Mulai dari olahraga fleksibilitas seperti yoga atau pilates, kardio seperti lari atau zumba, hingga angkat beban seperti yang banyak dilakukan di pusat kebugaran.
"Mungkin kombinasi pola latihannya salah," tutur founder @thefamousfitness itu.
Mengatur pola olahraga menurutnya adalah hal yang gampang-gampang susah.
Misalnya, ketika tujuan seseorang adalah fat loss (penurunan lemak) bukan weight loss (penurunan berat badan) maka orang tersebut tak hanya butuh kardio, namun juga butuh angkat beban untuk membentuk otot.
"Kardio itu enggak bisa membentuk otot. Kardio doang enggak bikin perut sixpack," tuturnya.
4. Massa otot
Ketika seseorang rutin berolahraga, maka ada kemungkinan otot orang tersebut bertambah.

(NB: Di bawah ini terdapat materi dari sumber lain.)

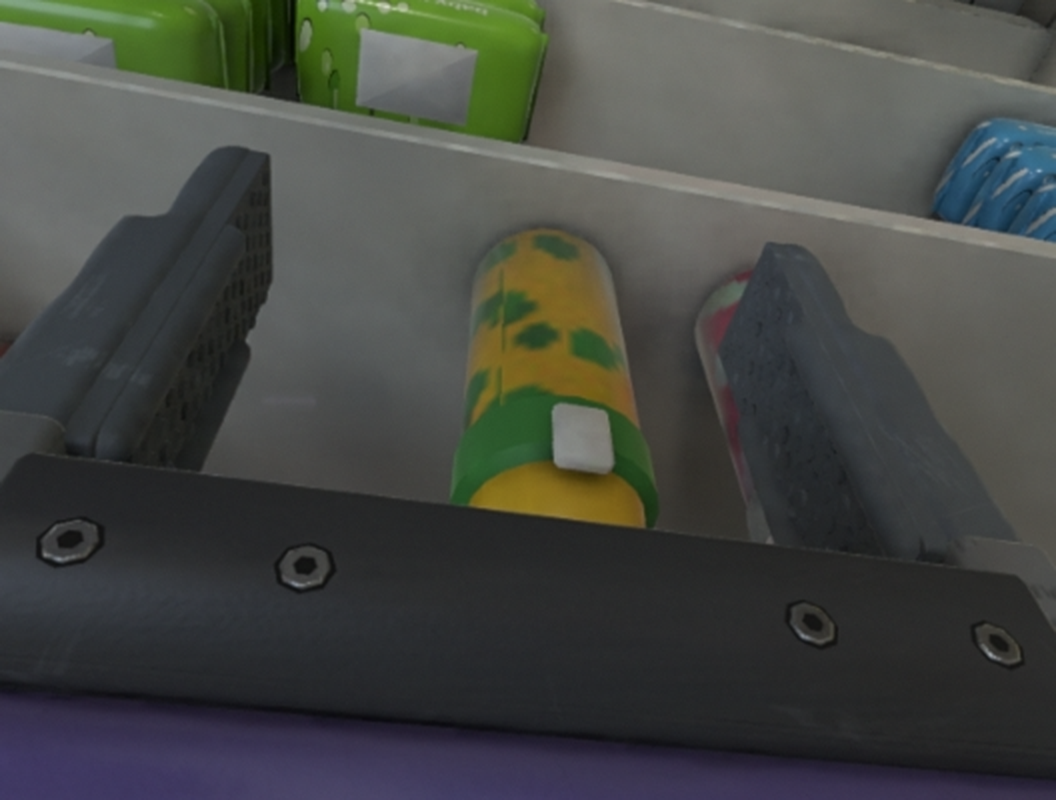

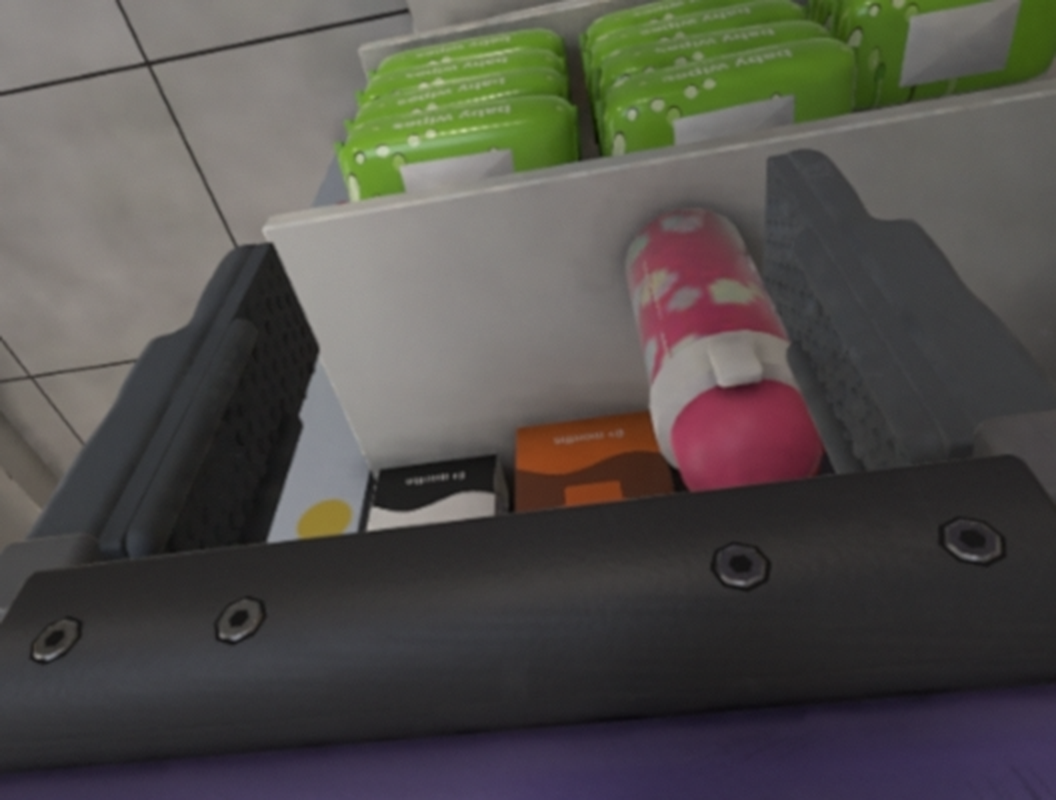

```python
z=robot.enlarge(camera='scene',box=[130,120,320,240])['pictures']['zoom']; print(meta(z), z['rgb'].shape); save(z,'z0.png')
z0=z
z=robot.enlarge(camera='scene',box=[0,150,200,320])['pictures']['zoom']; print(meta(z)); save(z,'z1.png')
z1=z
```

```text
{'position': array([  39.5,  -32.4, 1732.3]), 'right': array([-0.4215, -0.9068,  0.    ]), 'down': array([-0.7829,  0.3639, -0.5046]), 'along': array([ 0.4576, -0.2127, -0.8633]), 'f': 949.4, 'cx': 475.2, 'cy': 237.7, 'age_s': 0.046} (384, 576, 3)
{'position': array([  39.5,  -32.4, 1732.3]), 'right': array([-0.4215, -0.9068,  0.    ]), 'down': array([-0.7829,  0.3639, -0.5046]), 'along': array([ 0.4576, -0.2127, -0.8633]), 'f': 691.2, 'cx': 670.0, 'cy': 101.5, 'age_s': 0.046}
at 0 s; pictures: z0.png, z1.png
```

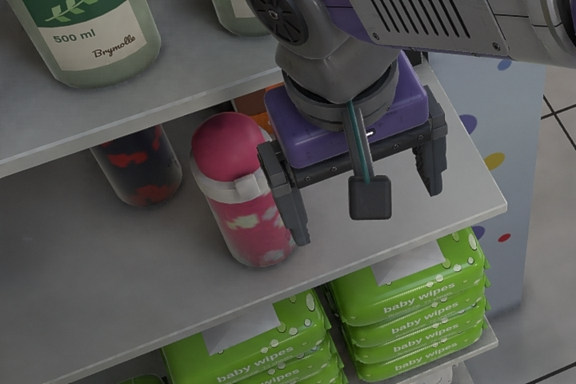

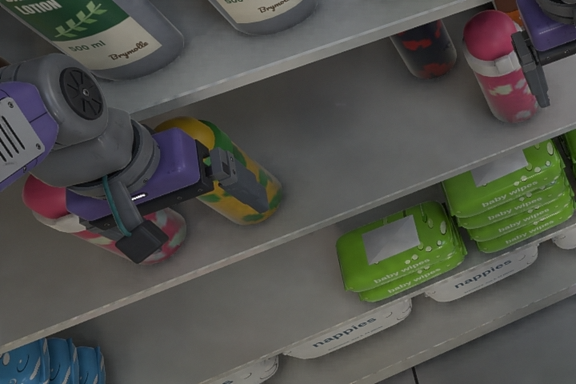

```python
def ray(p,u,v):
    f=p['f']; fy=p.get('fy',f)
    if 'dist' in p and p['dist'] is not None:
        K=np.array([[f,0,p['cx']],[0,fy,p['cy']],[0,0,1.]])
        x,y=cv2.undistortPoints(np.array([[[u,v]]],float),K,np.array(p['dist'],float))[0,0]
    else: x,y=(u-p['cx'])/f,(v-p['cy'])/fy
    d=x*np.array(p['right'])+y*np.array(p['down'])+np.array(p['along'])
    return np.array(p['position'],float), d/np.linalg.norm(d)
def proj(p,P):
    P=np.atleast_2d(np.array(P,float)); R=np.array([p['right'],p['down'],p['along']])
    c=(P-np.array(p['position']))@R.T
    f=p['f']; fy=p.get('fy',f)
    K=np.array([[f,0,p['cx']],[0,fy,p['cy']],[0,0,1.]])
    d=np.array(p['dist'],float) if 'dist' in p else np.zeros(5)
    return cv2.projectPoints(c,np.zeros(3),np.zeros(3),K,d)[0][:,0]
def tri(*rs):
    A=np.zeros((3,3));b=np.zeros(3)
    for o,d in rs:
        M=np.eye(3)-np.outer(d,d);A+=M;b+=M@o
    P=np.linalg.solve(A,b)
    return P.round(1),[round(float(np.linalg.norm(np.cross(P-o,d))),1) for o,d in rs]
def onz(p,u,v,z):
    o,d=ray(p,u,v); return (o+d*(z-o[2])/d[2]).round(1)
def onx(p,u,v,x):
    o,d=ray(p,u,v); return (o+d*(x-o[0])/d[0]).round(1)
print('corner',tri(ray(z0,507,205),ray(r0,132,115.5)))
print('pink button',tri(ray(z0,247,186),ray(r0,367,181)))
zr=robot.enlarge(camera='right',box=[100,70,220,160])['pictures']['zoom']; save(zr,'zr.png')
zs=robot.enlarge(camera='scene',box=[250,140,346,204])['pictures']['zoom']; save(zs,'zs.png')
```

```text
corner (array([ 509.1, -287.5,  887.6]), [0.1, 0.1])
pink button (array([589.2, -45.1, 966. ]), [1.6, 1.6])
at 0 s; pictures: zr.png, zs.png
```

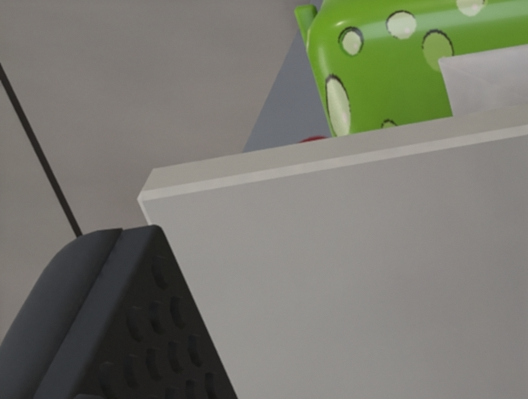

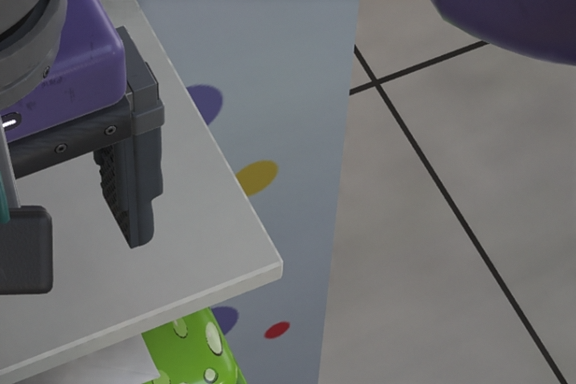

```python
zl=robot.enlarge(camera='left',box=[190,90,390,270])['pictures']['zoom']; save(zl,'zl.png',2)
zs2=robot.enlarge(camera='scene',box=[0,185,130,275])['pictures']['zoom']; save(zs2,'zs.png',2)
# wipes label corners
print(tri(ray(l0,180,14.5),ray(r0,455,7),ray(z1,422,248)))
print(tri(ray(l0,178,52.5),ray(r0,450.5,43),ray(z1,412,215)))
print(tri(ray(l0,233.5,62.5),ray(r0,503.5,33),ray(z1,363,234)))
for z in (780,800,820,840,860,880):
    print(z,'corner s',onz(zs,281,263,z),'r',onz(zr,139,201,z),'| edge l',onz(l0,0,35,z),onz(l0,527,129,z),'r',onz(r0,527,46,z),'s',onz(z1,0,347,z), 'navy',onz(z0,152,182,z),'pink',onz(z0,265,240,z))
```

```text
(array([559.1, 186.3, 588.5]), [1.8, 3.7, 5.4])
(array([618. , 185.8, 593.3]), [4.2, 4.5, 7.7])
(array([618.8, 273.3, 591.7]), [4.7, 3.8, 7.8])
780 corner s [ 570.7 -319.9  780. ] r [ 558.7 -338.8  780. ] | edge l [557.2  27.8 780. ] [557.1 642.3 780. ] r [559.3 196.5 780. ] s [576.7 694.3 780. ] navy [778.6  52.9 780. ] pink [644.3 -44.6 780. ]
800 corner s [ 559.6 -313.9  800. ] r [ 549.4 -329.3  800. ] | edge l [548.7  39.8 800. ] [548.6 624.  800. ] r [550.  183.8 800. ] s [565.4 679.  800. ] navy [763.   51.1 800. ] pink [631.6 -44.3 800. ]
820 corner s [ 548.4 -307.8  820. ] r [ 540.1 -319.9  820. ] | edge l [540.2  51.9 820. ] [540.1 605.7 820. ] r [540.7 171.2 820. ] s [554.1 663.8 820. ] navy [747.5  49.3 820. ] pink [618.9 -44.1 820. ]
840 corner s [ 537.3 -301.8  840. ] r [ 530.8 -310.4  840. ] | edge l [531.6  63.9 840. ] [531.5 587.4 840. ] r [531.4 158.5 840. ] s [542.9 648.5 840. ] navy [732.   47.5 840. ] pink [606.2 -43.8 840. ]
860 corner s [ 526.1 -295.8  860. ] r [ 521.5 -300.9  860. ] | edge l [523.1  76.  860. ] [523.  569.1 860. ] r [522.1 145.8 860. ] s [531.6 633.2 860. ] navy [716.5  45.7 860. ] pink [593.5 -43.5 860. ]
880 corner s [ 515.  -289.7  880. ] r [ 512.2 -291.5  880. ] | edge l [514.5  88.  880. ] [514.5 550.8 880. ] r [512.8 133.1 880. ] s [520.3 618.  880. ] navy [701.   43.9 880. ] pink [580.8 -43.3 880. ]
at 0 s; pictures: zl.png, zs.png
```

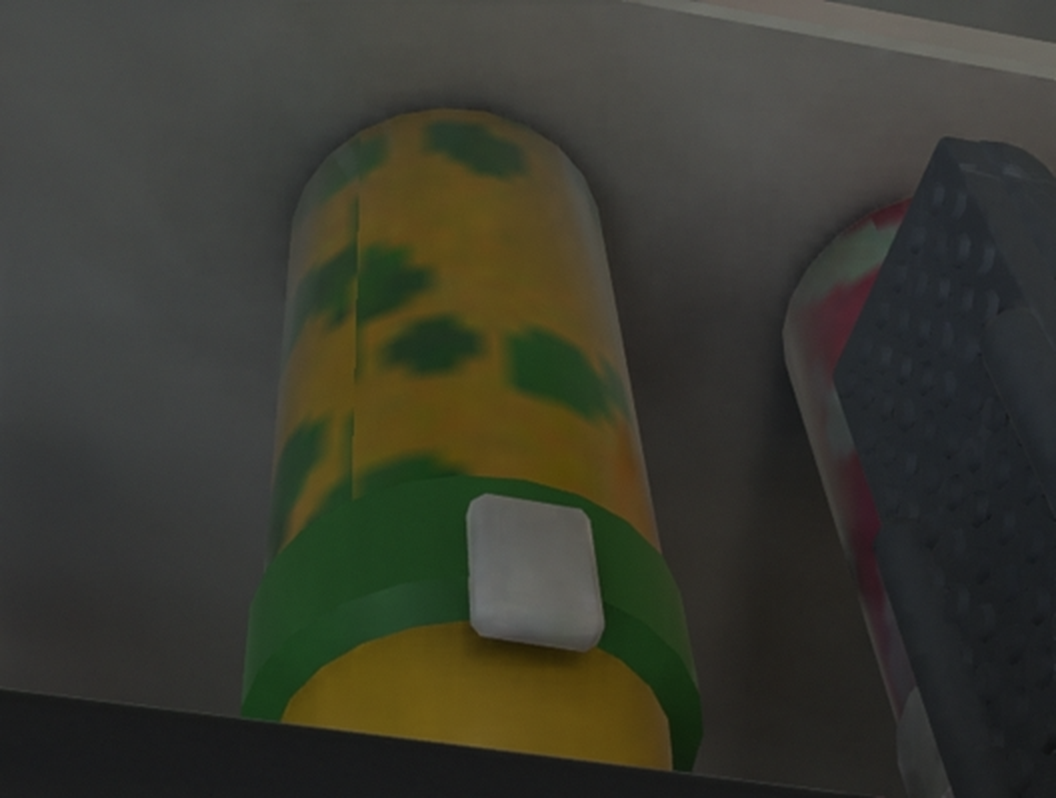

Apalagi jik olahraga yang dilakukan adalah angkat beban. "Misalnya berat dia 50kg lalu otot naik 1 kg, lemak turun 1kg. Ya berat badan dia akan stabil. Tapi badannya lebih kecil," kata Alvin.
Badan yang terisi lemak dan terisi otot akan memiliki bentuk yang berbeda, meskipun secara angka timbangan sama.
"Kalau fat (lemak) akan gede banget. Jadi walaupun berat sama, badan orang yang berotot kelihatan lebih kecil dibanding yang berlemak," ucap dia.